To draw conclusions about what something might do, we need an idea what it is.

The Turning test is disputed even as a test for when intelligence is achieved:

https://moral-robots.com/ai-society/all-thats-wrong-about-the-turing-test/

Some claim the Turing test has already been passed (Eugene Goostman):

https://www.smithsonianmag.com/innovation/turing-test-measures-something-but-not-intelligence-180951702/

https://www.zdnet.com/article/google-duplex-beat-the-turing-test-are-we-doomed/

A famous objection is Searle's Chinese Room.


I changed the  topic statement to add a definition of AGI, Namely any computer system that can successfully defeat a sophisticated questioner such as myself in a Turing test. 


Lack of clarity may make a proposition easier to support, but it makes it less meaningful.

If there is no clarity what might be meant by AGI, then the statement becomes one that something, we don't know what, may be significantly dangerous in the future.

Why not change the statement to be that there may be something in the future, we don't know what, but something, which if it is built, there will be at least a 10% chance it will kill or enslave humanity.

Or just a general statement that the future might be dangerous (as is the present, and was the past.)


Your point is well taken that the previous statement was not well worded. So I edited it  to be quantified as at least 10%, which was the intent of the previous statement.

 The fact that the nature of AGI is unclear is not a defect but contributes to the uncertainty involved.  If we keep poking around trying,  and succeeded in creating something that qualifies as an AGI,  I claim there is no way to have 90% confidence that it won't destroy or enslave the world.
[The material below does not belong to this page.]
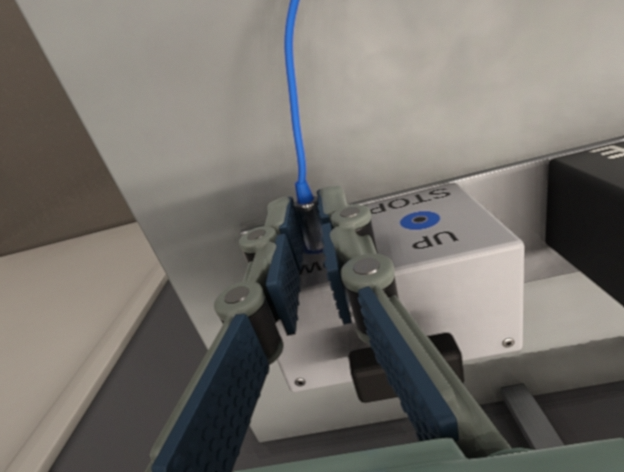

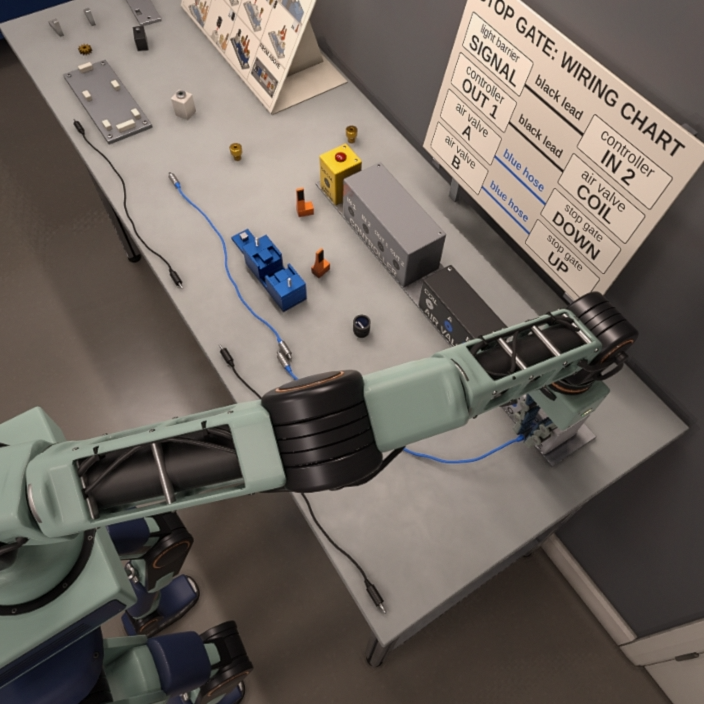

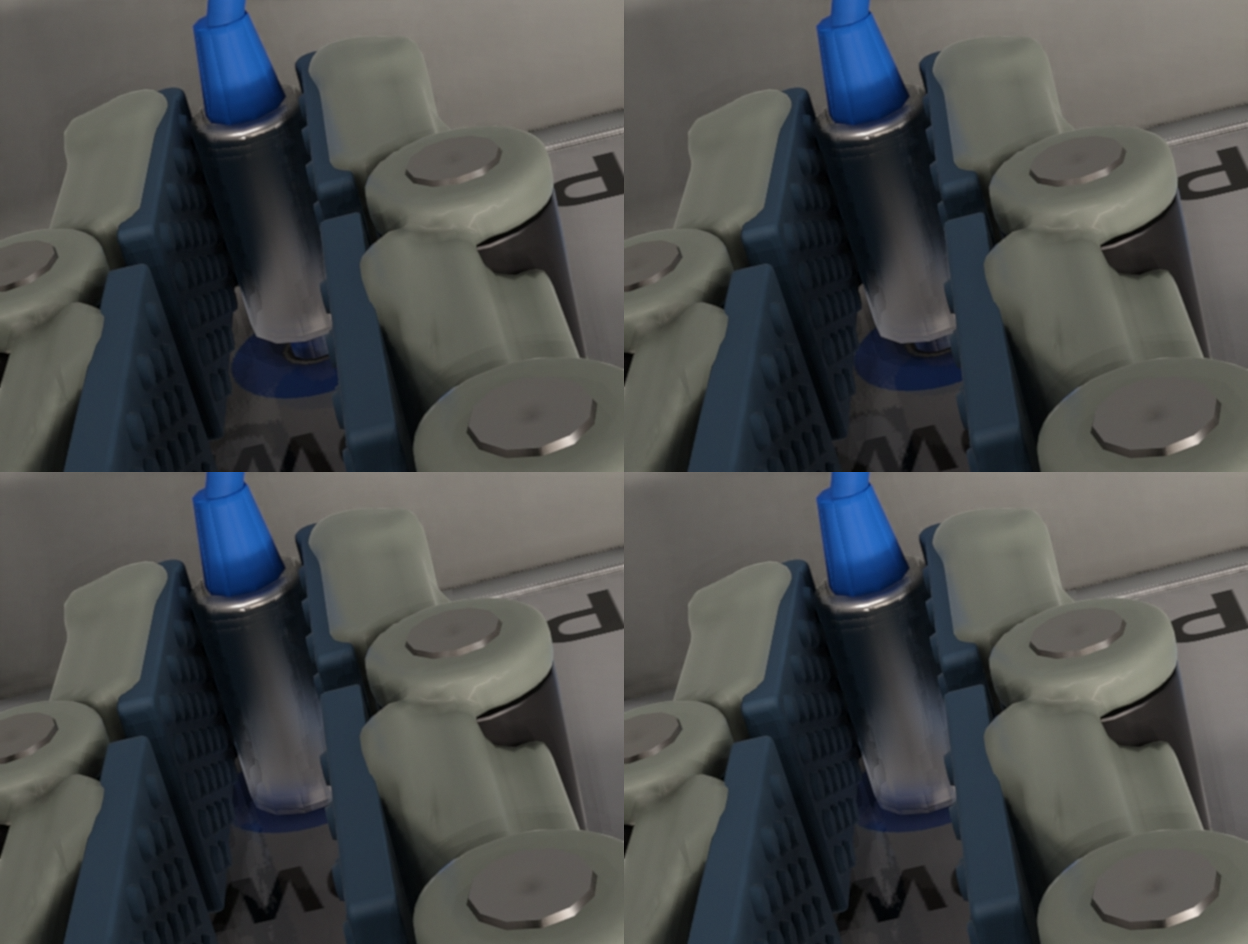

 The fact that we don't know the likelihood of it happening anytime soon, does not affect the correctness of this statement since it is conditional on it being created. 


No adequate measure to qualify the word "significant" in this context is possible given our current state of knowledge.

To assess significance would require evidence for the nature of AGI, not to mention the likelyhood of it being created any time soon. But we lack commonly accepted definitions for this.

By contrast there are many reasonable measures which indicate humans are quite likely to destroy themselves, given current levels of technology and self-understanding.











Given there is a significant chance it will kill or enslave us, we should not built it, even if there is some chance it will save us, unless we have good reason to believe the chance it will save us is greater than the chance it will kill or enslave us. 
We don't currently have such an argument.








The challenge is refuted at least until it demonstrates likelihood of gain. Otherwise its pure speculation, and speculation with the life of humanity.